Чарльз Дарней, когда его привели из суда и заперли в камере, не тешил себя никакими надеждами. В каждом слове записок, которые читали на суде, он слышал свой приговор. Он знал, что его ничто не может спасти, ничье личное влияние, что он осужден миллионами, всем народом — и никакое заступничество отдельного человека не может иметь никакого веса. Но, хотя он это и сознавал, примириться, свыкнуться с этой мыслью, когда перед глазами стоял дорогой образ жены, было нелегко. Он был так привязан к жизни! И как мучительно больно было оторваться от этих крепко державших его милых уз! Едва только он невероятным усилием воли заставлял себя отрешиться от одного, его тут же захватывало другое и притягивало с неодолимой силой, и пока он с этим боролся, то, от чего он уже успел оторваться, снова завладевало им. Мысли его перескакивали с одного на другое с такой лихорадочной стремительностью и сердце так бешено колотилось в груди, точно все в нем восставало против этих попыток смириться. А когда ему на минуту казалось, что вот он уже примирился с неизбежным, перед ним, словно живой укор, вставал образ жены и ребенка, и он чувствовал себя эгоистом.

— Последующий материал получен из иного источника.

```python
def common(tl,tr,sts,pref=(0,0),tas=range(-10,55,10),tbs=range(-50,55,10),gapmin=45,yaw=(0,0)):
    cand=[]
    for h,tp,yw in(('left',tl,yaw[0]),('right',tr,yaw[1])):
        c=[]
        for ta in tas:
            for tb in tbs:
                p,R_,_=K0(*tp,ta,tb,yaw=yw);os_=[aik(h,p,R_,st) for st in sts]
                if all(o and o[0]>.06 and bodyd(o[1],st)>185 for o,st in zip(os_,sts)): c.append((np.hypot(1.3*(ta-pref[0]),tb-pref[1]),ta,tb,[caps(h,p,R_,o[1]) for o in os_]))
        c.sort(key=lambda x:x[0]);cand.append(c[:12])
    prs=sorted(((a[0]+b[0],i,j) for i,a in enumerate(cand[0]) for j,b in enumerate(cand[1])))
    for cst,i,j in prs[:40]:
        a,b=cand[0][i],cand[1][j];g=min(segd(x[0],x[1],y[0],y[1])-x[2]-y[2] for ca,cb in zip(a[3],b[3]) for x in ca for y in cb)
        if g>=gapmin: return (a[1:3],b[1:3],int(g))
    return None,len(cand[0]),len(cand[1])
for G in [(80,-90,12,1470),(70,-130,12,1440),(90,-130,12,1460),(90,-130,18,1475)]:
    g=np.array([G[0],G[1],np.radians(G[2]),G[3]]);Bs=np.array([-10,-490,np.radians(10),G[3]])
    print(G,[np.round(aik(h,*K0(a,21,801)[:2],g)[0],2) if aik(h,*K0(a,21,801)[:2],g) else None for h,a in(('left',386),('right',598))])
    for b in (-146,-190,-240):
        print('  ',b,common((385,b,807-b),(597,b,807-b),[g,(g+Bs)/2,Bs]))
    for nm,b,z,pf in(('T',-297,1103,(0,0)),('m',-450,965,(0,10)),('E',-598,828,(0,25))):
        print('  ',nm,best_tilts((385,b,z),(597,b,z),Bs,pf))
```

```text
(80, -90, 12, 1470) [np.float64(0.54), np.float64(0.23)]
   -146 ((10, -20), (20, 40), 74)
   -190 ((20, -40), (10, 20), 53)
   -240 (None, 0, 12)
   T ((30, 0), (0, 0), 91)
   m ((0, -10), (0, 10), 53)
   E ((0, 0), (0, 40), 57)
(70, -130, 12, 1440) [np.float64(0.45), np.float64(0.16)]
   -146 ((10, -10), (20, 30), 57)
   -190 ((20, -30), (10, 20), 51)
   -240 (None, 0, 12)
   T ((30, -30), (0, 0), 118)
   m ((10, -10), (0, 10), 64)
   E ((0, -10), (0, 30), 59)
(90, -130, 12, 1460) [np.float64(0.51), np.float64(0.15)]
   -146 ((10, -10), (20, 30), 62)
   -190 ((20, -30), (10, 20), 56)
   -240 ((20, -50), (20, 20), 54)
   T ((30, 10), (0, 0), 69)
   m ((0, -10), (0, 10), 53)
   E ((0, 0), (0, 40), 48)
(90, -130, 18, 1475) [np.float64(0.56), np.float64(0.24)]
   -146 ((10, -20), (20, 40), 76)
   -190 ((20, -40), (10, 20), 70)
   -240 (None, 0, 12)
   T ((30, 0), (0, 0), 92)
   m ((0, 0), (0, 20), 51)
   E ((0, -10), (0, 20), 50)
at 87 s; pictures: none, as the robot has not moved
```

Но так было лишь несколько первых часов. Затем он стал утешать себя мыслью, что в его смерти нет ничего позорного и что каждый день множество людей, так же несправедливо осужденных, как и он, мужественно идут на смерть, и ему стало легче. А потом он подумал, что от его самообладания и спокойствия во многом зависит спокойствие его близких, и так постепенно мысли его обрели более возвышенный и отрешенный характер, и он даже почувствовал какое-то умиротворение.
Все это произошло с ним, прежде чем успело стемнеть и настала его последняя ночь. Ему разрешили купить свечу и письменные принадлежности, и он сел писать, пока еще не наступило время, когда по тюремным правилам полагалось тушить свет.
Он написал длинное письмо Люси, где говорил ей, что он ничего не знал о том, что ее отец столько лет томился в тюрьме, пока она сама не рассказала ему, и что до того, как сегодня в суде огласили этот документ, он так же, как и она, не подозревал, что виновниками несчастья были его отец и дядя. Он уже и раньше объяснял ей, что вынужден был скрывать от нее свое настоящее имя, — от которого он отрекся добровольно — потому что на этом настаивал ее отец, и теперь понятно, почему отец поставил это непременным условием и, даже в самое утро их свадьбы, взял с него обещание, что он не нарушит этого условия. Он умолял не расспрашивать отца об этих записках, забыл ли он об их существовании, не вспомнил ли о них (а потом опять забыл), в связи с рассказом о находке в Тауэре, в тот воскресный вечер, когда они сидели в саду под старым платаном. Если отец даже и помнил о них, он, конечно, был в полной уверенности, что они были уничтожены во время осады Бастилии, потому что обо всем, что было найдено там, писали в газетах, а о них не было упомянуто ни словом. Он просил ее — и тут же добавлял, что и сам знает, что ее не надо об этом просить, — успокоить, утешить отца, внушить ему так, как только она одна и может, что ему не в чем себя упрекать, он все делал для них, что было в его силах, и не щадил себя ради них. Он говорил ей о своей любви и благословлял ее; умолял ее пересилить свое горе и посвятить себя заботам об их дорогой дочурке, быть утешением отцу и верить, что они встретятся за гробом.